長谷川貞夫さん「PC−Talkerを使うようになった訳」
このnoteは長谷川貞夫さんがFacebookに投稿された文章ををまとめたものです。
パソコンで視覚障害者の90%が高知システム開発のPC−Talkerを使うようになった訳
最初の視覚障害者用ワープロの前で動けなくなってしまった有光勲さん。
1.全国の盲学校は毎年夏休み中にどこかの学校を会場として、全国盲学校研究大会を開いていた。
昭和57年8月に、会場校の岐阜盲学校で、私は初めての視覚障害者用ワープロの発表をした。
私は研究会が終わってから、希望者に更にワープロの説明をした。
そこに、高知盲学校から来た有光勲さんがいたのである。
有光さんは特に深い関心を示し、実際にワープロのキーで自分の名前を書いたりしていた。自分の名前が書けた事に、ひどく感動なさっていた。
有光さんは、高知県立盲学校へ帰ってから、岐阜でワープロを体験した報告を行った。
高知盲学校として、早速このワープロを取り揃え実用するようになった。ワープロのパソコンは、富士通が初めて発売したFM−8(エフエムエイト)であり、それに別の点字キーを付ける必要があった。点字キーを既に発売する会社が出来ていた。
2.AOK日本語ワープロの誕生
点字ワープロ第1号機よりもっと進んだワープロが必要だった。
それで私は、必要な装置や六点漢字体系データを送りついにAOK日本語点字ワープロが出来た。
『A』は有光勲さんのAであり、『K』は有光さんの同僚で中途失明の為漢字に詳しい北川紀幸(のりゆき)さんのKである。『O』は大田博志さんのOである。大田さんは東京のコンピュータ関係の会社に勤めていたが、ご家族の事情で高知に戻っていた。
以上の3人が意見を寄せ合い、AOK日本語点字ワープロが誕生した。
3.AOK日本語点字ワープロの決定盤
AOKをより普及する為、音声装置は大田さんの設計により、音声装置を含めた約27万円の製品になった。この製品が50台売れれば元が取れて損をしない事になっていた。

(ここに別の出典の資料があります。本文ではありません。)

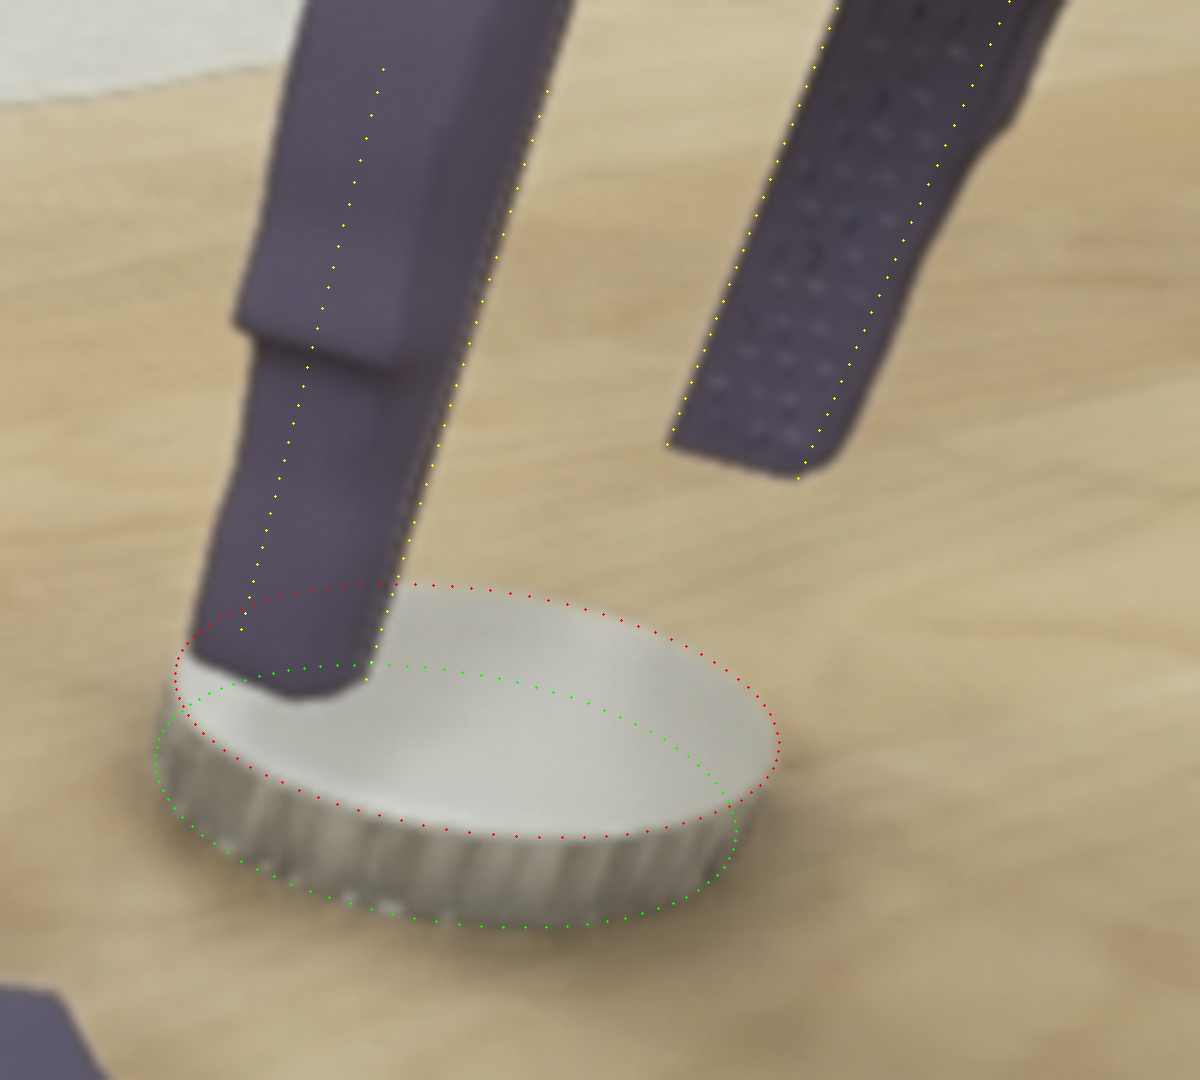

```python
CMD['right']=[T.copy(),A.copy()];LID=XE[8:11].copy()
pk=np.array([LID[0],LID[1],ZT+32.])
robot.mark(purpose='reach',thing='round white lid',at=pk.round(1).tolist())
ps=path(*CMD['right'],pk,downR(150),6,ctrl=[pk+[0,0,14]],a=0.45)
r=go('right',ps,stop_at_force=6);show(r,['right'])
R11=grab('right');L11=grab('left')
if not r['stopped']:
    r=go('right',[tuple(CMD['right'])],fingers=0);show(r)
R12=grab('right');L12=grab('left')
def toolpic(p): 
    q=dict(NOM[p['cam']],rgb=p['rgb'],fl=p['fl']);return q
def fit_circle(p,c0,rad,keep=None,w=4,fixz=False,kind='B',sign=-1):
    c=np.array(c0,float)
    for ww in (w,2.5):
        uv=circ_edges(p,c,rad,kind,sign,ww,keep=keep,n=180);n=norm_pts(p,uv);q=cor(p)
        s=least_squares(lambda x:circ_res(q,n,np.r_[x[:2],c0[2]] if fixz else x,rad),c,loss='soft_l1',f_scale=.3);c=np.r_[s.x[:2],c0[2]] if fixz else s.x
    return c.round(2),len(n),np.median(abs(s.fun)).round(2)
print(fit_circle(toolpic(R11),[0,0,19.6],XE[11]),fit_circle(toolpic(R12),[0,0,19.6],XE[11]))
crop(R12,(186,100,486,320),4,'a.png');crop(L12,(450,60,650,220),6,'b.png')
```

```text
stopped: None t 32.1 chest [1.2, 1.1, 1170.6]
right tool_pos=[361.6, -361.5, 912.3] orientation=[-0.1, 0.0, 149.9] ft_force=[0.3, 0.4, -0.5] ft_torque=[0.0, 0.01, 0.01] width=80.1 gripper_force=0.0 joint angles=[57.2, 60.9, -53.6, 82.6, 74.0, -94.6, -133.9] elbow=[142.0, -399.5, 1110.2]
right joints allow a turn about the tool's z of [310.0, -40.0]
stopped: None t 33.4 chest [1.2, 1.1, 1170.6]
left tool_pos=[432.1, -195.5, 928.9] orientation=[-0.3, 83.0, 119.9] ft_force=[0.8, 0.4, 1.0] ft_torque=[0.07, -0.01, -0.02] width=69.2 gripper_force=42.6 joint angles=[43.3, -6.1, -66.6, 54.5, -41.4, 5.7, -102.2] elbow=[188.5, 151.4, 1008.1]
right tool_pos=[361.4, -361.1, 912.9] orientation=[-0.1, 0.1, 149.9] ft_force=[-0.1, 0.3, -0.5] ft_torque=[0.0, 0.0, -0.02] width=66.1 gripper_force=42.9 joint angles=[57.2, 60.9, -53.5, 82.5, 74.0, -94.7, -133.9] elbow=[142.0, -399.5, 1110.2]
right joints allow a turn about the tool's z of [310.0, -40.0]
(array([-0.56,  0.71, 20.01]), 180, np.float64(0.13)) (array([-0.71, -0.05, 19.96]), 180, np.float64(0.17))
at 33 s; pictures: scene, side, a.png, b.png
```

ところがだ、この評判が良く約1000台売れた。それで高知システム開発が誕生したと私は思っている。
4.以上が益々全国の盲学校及び盲人施設や個人に広まり、表題の『パソコンで視覚障害者の90%が高知システム開発のPC−Tal kerを使うようになった訳』という事になったのである。